Outside of the documentation is there any resources on the design decisions in the db. I have a question on some features and instead of asking uneducated questions would like to read the design decisions and working papers to get an idea of the scope of the design features.

Specifically I am looking for the logic behind this statement:

“Another advantage of SciDB array indexing is that your data is clustered: data that logically belongs together is stored close together on disk.”

Thank you,

Jeff Thompson


Hi Jeff!

Your question has to do with the way SciDB organizes array data into “chunks”. Don’t be surprised it isn’t in the docs. What you’re asking about is a detail of our physical implementation of the engine, rather than our high level functionality, etc. Of course, the point is that the physical organization of the data makes it possible for us to make the logical features–let’s talk about the window(…) operator–efficient and scalable.

Physical details first. How do we ensure that “data that logically belongs together is stored close together on disk”? Best understood with an example.
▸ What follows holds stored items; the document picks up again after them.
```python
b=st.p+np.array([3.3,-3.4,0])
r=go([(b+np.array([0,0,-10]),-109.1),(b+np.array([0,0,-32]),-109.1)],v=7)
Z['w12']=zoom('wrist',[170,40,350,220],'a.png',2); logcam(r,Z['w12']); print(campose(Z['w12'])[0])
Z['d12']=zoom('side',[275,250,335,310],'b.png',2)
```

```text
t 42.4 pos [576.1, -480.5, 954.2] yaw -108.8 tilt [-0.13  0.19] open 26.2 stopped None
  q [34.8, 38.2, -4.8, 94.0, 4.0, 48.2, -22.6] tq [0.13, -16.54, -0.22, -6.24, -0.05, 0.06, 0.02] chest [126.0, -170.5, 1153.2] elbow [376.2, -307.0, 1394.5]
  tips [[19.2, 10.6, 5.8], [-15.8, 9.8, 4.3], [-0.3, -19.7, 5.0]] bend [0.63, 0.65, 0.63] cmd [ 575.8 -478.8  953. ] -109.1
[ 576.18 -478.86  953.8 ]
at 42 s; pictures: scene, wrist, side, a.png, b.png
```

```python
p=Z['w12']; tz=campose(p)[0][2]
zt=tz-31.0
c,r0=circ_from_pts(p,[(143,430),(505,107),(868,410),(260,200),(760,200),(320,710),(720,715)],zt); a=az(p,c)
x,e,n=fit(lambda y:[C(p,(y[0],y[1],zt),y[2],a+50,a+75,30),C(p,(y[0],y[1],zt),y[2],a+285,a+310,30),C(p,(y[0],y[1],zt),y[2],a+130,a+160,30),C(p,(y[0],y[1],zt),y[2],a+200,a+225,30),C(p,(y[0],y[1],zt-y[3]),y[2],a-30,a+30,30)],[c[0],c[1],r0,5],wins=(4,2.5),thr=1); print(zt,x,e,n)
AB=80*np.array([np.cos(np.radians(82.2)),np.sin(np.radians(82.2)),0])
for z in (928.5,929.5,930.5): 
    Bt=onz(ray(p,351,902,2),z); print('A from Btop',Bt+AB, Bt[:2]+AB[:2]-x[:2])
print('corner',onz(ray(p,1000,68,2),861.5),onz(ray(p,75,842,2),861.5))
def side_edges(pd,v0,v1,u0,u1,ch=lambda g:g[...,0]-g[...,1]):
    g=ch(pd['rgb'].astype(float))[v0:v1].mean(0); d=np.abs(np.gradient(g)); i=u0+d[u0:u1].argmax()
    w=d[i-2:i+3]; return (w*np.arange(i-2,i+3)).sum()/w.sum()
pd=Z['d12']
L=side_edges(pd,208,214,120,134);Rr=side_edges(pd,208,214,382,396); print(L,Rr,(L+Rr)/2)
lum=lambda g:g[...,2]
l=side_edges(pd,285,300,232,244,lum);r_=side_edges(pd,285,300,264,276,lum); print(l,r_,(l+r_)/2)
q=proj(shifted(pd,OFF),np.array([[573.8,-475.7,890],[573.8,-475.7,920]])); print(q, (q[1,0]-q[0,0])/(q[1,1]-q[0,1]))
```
Suppose you have an array that’s 100 x 100 in size. Suppose it’s an image. (It might be a timeseries, or a matrix, or a raster map). In SciDB, we logically break arrays up into “chunks”, and each “chunk” might be 10 x 10. So that’s 100 “chunks” in total. Each “chunk” … which is stored on disk, managed in the cache, passed over the network etc … contains a square block of data from the array. Consequently, if you point to a cell in the logical array, say A[i,j], then the collection of cells around A[i,j] … that is, A[i-1,j-1], A[i-1,j], A[i-1,j+1] to A[i+1,j+1] … are all stored together in the same “chunk” / disk / memory block. SciDB also supports overlapping regions at the chunk level. So a single “logical” cell in a SciDB array might find itself “physically” in multiple “chunks” (because it’s in the overlap).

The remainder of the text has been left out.